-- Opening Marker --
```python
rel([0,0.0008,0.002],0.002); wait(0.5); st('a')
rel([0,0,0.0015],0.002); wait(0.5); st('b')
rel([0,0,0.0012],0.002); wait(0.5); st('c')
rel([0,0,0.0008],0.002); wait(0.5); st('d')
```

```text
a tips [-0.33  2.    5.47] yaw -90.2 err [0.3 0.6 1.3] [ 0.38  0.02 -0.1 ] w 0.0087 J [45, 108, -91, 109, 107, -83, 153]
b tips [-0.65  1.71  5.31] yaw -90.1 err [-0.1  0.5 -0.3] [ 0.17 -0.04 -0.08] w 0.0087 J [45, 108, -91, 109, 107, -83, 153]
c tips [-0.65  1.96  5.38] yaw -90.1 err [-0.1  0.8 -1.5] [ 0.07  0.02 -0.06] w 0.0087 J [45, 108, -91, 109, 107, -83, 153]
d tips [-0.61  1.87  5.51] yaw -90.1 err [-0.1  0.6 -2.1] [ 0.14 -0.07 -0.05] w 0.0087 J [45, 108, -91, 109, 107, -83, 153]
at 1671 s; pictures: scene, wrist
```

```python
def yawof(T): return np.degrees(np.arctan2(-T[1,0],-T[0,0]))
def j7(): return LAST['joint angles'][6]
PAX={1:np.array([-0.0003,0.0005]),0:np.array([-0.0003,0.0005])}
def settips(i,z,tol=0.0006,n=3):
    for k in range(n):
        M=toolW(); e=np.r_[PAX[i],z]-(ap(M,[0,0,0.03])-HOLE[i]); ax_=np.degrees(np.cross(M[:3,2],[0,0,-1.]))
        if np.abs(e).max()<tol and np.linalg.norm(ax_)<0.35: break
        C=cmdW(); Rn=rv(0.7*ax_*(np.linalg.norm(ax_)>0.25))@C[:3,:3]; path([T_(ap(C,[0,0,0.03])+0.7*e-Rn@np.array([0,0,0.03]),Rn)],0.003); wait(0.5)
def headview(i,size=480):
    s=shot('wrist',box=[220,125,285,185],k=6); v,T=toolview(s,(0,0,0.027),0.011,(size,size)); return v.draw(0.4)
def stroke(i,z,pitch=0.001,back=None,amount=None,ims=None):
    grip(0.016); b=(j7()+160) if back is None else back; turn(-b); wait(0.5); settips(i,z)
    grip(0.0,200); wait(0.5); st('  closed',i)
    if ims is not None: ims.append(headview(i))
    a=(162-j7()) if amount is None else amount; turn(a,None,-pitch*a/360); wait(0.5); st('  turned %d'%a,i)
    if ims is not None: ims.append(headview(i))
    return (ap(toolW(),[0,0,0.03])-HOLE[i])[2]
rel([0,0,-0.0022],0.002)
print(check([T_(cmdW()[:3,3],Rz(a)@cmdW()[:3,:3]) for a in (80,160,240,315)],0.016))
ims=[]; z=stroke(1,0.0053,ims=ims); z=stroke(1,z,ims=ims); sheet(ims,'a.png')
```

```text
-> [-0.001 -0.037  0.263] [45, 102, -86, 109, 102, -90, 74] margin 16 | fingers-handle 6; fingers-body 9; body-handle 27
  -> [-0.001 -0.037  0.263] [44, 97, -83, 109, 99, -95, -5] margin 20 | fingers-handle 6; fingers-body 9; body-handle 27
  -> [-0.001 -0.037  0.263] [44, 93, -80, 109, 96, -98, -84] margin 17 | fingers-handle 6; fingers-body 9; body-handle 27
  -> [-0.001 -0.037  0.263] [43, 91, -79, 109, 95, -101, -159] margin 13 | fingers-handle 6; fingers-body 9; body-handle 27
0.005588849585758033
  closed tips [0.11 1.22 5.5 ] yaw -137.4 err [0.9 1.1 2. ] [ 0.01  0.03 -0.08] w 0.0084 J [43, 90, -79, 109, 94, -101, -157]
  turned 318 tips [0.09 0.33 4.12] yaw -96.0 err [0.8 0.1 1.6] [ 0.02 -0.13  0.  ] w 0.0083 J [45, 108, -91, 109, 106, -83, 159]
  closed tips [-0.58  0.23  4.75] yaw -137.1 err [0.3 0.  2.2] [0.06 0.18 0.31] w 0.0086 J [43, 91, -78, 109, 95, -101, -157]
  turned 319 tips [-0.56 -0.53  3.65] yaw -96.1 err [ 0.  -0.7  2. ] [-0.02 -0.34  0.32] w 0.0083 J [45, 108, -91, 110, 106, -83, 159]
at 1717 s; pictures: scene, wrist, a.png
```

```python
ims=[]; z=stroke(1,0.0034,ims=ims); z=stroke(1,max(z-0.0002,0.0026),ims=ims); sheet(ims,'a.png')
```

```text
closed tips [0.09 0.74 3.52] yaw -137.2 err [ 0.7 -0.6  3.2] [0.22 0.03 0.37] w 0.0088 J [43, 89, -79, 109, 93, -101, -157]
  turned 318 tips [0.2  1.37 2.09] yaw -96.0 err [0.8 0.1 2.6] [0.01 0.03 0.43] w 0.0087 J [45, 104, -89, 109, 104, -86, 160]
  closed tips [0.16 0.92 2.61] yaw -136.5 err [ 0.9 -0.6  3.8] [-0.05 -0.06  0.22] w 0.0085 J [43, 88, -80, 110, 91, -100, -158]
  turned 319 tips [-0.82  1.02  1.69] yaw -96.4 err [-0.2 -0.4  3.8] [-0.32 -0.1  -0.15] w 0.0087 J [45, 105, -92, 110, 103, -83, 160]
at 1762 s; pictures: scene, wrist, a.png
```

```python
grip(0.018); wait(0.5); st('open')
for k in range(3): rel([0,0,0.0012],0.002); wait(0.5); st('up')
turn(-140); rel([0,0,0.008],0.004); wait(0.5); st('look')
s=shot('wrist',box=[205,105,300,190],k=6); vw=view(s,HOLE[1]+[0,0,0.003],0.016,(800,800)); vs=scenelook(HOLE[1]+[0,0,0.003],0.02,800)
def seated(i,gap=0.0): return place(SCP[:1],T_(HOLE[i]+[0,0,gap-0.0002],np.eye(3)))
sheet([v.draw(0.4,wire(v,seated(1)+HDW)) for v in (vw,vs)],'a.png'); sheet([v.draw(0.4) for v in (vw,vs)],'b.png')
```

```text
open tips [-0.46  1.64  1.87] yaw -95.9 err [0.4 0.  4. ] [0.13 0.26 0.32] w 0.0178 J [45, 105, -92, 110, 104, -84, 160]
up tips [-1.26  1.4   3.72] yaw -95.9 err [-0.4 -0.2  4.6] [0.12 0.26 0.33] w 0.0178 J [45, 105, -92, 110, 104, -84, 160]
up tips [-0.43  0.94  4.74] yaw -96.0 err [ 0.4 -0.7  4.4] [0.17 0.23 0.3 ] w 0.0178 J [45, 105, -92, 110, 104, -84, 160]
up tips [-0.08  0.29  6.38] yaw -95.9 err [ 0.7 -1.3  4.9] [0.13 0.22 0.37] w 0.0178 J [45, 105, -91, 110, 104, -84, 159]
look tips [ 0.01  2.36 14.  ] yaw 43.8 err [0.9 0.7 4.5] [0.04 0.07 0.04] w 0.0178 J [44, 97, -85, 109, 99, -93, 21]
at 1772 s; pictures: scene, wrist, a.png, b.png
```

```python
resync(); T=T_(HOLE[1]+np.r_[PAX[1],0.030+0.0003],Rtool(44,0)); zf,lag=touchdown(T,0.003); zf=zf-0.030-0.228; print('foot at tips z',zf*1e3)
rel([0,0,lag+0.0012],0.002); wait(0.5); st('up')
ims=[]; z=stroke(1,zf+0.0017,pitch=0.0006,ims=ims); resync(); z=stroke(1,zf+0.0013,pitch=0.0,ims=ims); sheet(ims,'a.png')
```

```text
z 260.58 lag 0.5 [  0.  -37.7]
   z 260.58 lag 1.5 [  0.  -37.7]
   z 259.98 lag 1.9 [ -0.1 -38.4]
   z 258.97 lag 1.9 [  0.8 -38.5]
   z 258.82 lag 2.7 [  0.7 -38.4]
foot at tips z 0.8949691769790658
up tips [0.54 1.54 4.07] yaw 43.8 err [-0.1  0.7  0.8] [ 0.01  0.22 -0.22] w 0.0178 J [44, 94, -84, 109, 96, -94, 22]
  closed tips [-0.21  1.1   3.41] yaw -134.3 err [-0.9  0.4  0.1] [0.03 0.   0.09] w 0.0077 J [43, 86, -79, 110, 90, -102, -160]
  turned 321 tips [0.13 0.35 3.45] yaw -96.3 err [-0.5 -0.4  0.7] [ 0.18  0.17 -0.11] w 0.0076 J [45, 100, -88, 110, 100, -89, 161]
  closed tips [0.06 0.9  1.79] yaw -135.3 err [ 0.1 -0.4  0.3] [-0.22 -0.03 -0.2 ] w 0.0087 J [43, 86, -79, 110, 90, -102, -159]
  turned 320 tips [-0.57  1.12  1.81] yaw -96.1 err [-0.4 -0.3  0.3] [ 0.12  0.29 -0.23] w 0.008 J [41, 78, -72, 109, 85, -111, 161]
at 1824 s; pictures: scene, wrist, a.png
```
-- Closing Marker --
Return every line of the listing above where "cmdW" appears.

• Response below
        C=cmdW(); Rn=rv(0.7*ax_*(np.linalg.norm(ax_)>0.25))@C[:3,:3]; path([T_(ap(C,[0,0,0.03])+0.7*e-Rn@np.array([0,0,0.03]),Rn)],0.003); wait(0.5)
print(check([T_(cmdW()[:3,3],Rz(a)@cmdW()[:3,:3]) for a in (80,160,240,315)],0.016))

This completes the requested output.